Pour autant, comme justement retenu par les premiers juges, elle ne produit aucune pièce comptable ou financière tant pour quantifier les moyens qu’elle a consentis au développement de la bibliothèque LASSO que pour chiffrer son préjudice économique.

Toutefois, les faits de parasitisme ci-dessus décrits opérés par la société Orange pour remporter un marché conséquent avec l’Etat sans aucune reconnaissance ni financière, ni morale du travail et des investissements de la société Entr’Ouvert causent nécessairement à celle-ci un préjudice, économique et moral, dont le principe est incontestable et qui doit être réparé.

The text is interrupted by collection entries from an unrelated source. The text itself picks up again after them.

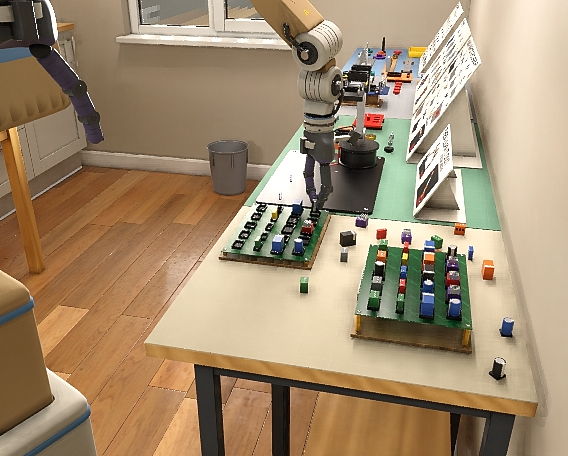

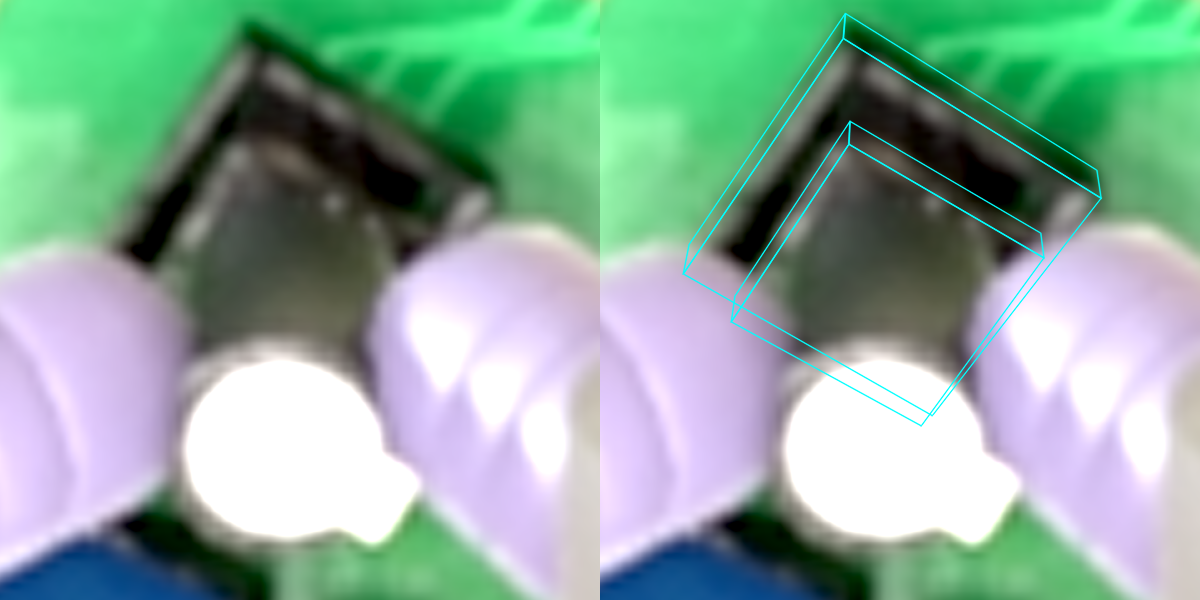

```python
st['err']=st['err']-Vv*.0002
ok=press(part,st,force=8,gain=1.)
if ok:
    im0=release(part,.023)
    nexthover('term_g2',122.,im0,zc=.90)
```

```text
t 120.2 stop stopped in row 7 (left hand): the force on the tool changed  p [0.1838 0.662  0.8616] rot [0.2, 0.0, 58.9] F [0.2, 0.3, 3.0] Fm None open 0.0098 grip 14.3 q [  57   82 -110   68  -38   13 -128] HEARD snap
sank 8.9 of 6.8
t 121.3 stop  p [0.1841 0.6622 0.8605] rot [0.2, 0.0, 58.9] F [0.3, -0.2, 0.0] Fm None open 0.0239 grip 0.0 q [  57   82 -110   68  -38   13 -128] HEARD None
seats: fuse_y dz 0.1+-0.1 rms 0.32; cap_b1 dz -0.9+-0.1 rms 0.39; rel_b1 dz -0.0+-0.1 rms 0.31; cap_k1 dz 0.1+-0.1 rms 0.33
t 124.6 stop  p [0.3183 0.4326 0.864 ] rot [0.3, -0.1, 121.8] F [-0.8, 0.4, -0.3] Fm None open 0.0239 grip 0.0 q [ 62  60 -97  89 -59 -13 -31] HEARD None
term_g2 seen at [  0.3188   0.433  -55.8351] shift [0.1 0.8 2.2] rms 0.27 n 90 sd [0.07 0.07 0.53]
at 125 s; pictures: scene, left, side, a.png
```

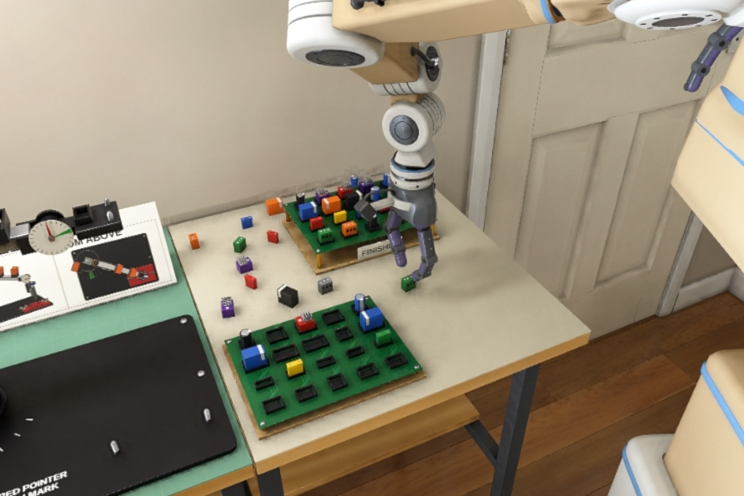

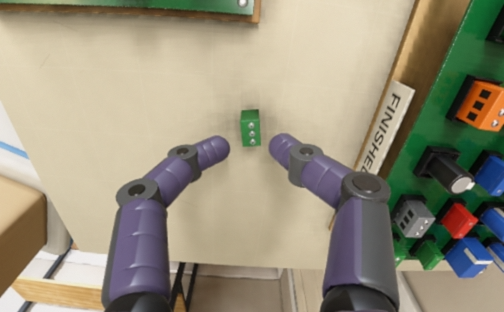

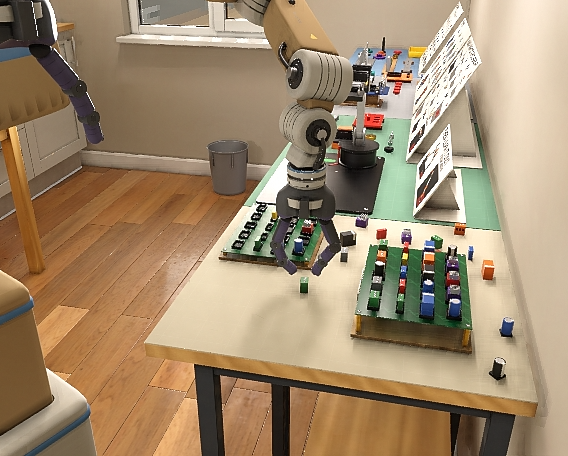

Au vu des éléments d’appréciation dont dispose la cour, il sera alloué à la société Entr’Ouvert la somme de 150.000 euros à titre de dommages et intérêts en réparation de son entier préjudice, sans qu’il n’y ait lieu d’ajouter de mesures de publications.

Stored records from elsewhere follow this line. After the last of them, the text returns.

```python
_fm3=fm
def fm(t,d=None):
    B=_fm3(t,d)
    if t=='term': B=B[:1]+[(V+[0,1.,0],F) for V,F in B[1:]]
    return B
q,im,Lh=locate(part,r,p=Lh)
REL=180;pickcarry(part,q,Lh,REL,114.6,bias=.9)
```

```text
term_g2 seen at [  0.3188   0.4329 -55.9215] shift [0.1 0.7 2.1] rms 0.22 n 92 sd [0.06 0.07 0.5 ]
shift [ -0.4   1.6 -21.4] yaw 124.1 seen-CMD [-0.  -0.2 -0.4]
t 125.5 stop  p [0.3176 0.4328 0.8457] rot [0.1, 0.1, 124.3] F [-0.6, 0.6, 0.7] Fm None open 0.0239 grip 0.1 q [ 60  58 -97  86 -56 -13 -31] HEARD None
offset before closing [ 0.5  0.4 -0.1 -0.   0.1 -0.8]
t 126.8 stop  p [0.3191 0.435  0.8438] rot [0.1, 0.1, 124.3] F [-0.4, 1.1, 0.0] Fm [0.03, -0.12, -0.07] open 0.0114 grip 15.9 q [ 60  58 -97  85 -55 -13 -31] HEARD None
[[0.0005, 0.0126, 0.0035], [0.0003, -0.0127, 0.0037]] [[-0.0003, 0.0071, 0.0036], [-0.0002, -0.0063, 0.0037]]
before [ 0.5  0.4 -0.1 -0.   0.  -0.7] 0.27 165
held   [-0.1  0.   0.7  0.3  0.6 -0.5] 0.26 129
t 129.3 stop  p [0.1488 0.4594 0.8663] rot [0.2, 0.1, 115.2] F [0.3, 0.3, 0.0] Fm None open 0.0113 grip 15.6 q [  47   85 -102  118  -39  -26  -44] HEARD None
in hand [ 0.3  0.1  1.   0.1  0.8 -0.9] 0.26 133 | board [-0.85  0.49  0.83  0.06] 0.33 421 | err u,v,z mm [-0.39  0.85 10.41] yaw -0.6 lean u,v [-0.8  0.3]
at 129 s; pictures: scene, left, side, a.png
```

Le jugement qui a débouté la société Entr’Ouvert de son action fondée sur le parasitisme sera infirmé de ce chef.

Sur les autres demandes

Le sens de l’arrêt conduit à infirmer le jugement sur les dépens et l’application des dispositions de l’article 700 du code de procédure civile. La société Orange sera condamnée aux entiers dépens de première instance et d’appel comprenant les frais de l’expertise judiciaire et à verser à la société Entr’Ouvert une somme de 10.000 euros au titre des frais irrépétibles.

PAR CES MOTIFS

Dit sans objet la demande d’irrecevabilité à agir sur le fondement de la responsabilité contractuelle présentée par les sociétés Orange SA et Orange Business Services,

Confirme le jugement déféré sauf en ce qu’il a débouté la société Entr’Ouvert de ses demandes sur le fondement de la concurrence parasitaire, et en ses condamnations prononcées au titre des dépens et de l’article 700 du code de procédure civile,

Y substituant et y ajoutant,

Condamne la société Orange SA à payer à la société Entr’Ouvert la somme de 150.000 euros pour parasitisme,

Déboute les sociétés Orange SA et Orange Business Services de leurs demandes au titre de l’article 700 du code de procédure civile,

Rejette toutes autres demandes des parties contraires à la motivation,

Condamne la société Orange SA aux dépens de première instance et d’appel, comprenant les frais de l’expertise judiciaire, qui pourront être recouvrés conformément aux dispositions de l’article 699 du code de procédure civile et, vu l’article 700 de ce code, la condamne à payer à la société Entr’Ouvert la somme de 10.000 euros au titre des frais irrépétibles de première instance et d’appel.